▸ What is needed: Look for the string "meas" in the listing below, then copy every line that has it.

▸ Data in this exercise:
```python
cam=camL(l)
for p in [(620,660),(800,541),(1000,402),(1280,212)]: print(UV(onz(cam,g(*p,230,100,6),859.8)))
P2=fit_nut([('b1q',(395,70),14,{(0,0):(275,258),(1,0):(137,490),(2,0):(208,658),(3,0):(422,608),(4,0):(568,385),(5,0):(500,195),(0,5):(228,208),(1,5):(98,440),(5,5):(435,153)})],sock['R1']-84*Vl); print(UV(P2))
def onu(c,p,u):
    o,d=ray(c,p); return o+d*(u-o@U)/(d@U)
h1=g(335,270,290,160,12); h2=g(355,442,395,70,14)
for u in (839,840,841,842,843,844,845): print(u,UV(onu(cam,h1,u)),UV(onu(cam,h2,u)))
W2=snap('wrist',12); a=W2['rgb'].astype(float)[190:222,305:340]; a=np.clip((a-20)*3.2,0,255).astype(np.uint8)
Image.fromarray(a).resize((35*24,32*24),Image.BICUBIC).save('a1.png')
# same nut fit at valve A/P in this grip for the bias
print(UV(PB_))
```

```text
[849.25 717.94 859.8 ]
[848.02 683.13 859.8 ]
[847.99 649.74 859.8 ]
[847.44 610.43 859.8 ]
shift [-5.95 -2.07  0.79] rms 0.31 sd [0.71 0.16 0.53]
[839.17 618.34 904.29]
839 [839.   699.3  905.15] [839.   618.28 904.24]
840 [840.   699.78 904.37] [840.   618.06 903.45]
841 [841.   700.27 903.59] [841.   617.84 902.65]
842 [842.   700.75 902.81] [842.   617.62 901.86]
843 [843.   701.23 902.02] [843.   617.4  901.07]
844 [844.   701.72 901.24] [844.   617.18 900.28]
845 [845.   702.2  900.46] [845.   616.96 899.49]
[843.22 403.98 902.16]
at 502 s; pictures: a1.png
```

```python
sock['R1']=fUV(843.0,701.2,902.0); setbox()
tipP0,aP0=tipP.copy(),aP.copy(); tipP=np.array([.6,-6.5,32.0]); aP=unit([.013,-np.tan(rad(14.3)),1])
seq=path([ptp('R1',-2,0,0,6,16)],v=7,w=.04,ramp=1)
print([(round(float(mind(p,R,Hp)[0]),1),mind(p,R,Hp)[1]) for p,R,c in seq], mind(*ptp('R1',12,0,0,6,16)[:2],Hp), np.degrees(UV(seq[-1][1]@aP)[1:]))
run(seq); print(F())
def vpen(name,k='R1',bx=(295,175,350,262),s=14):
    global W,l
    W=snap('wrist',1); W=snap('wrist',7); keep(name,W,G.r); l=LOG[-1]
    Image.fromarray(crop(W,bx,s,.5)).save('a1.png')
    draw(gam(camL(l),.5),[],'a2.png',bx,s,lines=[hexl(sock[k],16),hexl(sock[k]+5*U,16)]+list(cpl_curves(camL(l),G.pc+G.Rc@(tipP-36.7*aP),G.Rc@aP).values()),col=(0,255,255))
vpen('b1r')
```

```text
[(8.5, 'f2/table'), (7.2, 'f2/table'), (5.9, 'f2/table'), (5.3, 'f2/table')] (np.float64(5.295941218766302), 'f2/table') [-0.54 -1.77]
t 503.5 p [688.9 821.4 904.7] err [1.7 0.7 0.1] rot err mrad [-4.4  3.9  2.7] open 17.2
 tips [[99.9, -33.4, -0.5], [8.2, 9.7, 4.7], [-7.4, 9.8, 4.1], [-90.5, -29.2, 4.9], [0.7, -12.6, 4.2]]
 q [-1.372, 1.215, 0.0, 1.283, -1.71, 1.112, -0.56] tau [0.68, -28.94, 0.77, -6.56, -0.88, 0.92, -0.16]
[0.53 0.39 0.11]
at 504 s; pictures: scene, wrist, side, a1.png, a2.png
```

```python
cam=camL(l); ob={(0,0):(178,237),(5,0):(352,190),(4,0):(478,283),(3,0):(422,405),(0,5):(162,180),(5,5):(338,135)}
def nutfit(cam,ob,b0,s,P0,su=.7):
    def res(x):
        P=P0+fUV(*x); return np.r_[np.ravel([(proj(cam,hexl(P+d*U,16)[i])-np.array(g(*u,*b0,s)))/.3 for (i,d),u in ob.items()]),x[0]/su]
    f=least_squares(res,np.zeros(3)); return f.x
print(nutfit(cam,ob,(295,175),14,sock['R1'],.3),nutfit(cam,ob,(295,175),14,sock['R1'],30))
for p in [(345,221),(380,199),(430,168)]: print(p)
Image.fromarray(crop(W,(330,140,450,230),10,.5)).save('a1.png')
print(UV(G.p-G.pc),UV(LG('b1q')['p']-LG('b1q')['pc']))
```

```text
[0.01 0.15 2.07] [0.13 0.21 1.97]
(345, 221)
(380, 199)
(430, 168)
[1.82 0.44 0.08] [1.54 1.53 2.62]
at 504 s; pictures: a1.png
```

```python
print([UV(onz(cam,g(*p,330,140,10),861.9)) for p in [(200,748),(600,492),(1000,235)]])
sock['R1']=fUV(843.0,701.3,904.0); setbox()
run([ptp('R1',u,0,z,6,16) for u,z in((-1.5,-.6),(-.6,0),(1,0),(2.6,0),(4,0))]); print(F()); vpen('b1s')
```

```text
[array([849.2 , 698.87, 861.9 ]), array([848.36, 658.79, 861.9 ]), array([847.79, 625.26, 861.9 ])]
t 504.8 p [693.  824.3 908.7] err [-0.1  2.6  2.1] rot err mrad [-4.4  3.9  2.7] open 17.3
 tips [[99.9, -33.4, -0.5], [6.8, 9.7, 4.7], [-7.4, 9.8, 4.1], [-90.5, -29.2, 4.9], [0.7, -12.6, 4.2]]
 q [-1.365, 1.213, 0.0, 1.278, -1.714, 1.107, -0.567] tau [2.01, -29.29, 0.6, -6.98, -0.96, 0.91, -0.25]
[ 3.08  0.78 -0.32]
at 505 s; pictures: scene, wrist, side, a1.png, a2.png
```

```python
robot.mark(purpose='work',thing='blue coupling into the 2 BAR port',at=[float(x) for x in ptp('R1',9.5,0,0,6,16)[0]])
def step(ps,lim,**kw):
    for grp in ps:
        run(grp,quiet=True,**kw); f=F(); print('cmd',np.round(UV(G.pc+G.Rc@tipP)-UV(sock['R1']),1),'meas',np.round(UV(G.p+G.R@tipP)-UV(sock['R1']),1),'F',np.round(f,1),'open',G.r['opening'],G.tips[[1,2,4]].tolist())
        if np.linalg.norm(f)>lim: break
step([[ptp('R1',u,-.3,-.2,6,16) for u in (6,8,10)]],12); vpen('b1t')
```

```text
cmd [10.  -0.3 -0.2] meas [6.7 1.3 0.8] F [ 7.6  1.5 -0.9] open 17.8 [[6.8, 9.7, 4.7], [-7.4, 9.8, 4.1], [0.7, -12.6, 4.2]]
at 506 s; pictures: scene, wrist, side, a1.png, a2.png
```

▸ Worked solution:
        run(grp,quiet=True,**kw); f=F(); print('cmd',np.round(UV(G.pc+G.Rc@tipP)-UV(sock['R1']),1),'meas',np.round(UV(G.p+G.R@tipP)-UV(sock['R1']),1),'F',np.round(f,1),'open',G.r['opening'],G.tips[[1,2,4]].tolist())
cmd [10.  -0.3 -0.2] meas [6.7 1.3 0.8] F [ 7.6  1.5 -0.9] open 17.8 [[6.8, 9.7, 4.7], [-7.4, 9.8, 4.1], [0.7, -12.6, 4.2]]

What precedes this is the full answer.